Dans sa publication sur Facebook, Pérez a déclaré avoir examiné la Constitution cubaine et le Code pénal pour expliquer « jusqu'où va le droit à la critique et où commence le délit ».

Captura Facebook / Carlos Miguel Pérez Reyes

Il a affirmé que la critique « est un droit », mais qu'elle a des limites établies par la loi, et a cité l'article 4 de la Constitution, qui déclare « irrévocable le système socialiste », et donc oblige à le défendre face à ceux qui le remettent en question.

Le député a également mentionné les articles 120 et 143 du Code pénal ainsi que le Décret-loi 370, souvent utilisés pour punir des opinions ou des publications sur les réseaux.

Selon son interprétation, la critique est valable tant qu'elle ne "incite pas à la violence, ne diffuse pas d'informations fausses ou ne reçoit pas de financements étrangers".

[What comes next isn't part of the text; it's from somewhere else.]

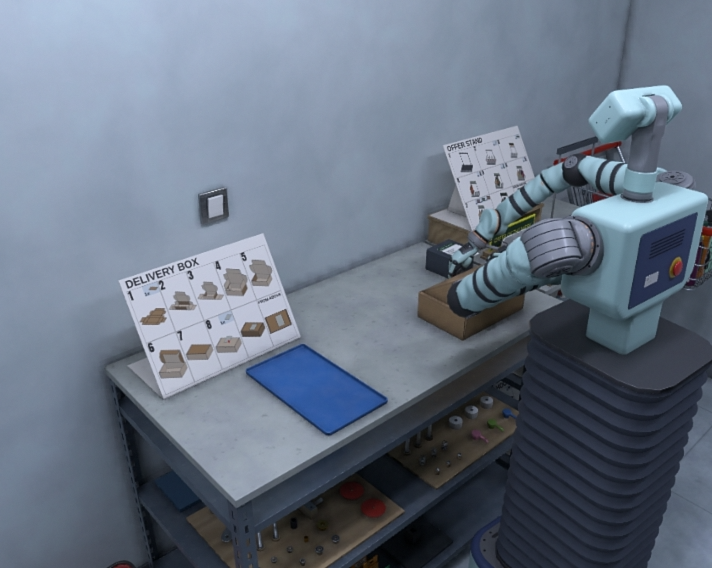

Cependant, sa tentative d'“expliquer” la liberté d'expression a été interprétée comme une défense du système répressif cubain, où des lois ambiguës permettent de sanctionner toute opinion gênante pour le pouvoir.

Dans les commentaires, Pérez Reyes a abordé le cas spécifique de William Sosa, mais a évité de le qualifier d'injustice.

« Je n'ai pas d'éléments pour émettre un avis fondé... je suis légitimé à demander des informations et à poser la question sur le critère sur lequel s'est fondée l'avertissement », a-t-il écrit.

William Sosa, résident à Las Tunas, a été arrêté le 12 novembre par la Sécurité de l'État après avoir publié des réflexions sur la crise économique et la corruption.

Son fils a confirmé sur les réseaux sociaux que l'homme a été transféré en prison et a dénoncé que son "unique crime était de penser et d'écrire".

Le régime l'accuse du délit de "désobéissance", une infraction du Code pénal appliquée de manière répétée contre des citoyens qui s'expriment sur internet.

La publication du député a provoqué un intense débat sur les réseaux sociaux, avec des commentaires allant du soutien à l'indignation.

Pour certains, comme Carlos Camilo, le geste de Pérez Reyes était inhabituel et nécessaire : « William est un homme qui a seulement essayé de nous faire réfléchir avec respect et honnêteté. C'est un fideliste et martian. Merci d'avoir abordé le sujet, aujourd'hui l'espoir est revenu ».

D'autres, cependant, ont réclamé une action et de la cohérence. Dariel Rodríguez García lui a rappelé : « L'homme est en prison, député. Mais pas dans une station, plutôt dans une prison. Chaque jour qui passe est une défaite et une machine à déception ».

Dans une approche plus critique, Mauricio de Miranda Parrondo a remis en question la base même du système que défend le député : « Notre constitution présente une contradiction fondamentale : elle reconnaît la souveraineté du peuple, mais établit le Parti Communiste comme force supérieure. Alors, où en sommes-nous ? Nous sommes des citoyens, pas des sujets. »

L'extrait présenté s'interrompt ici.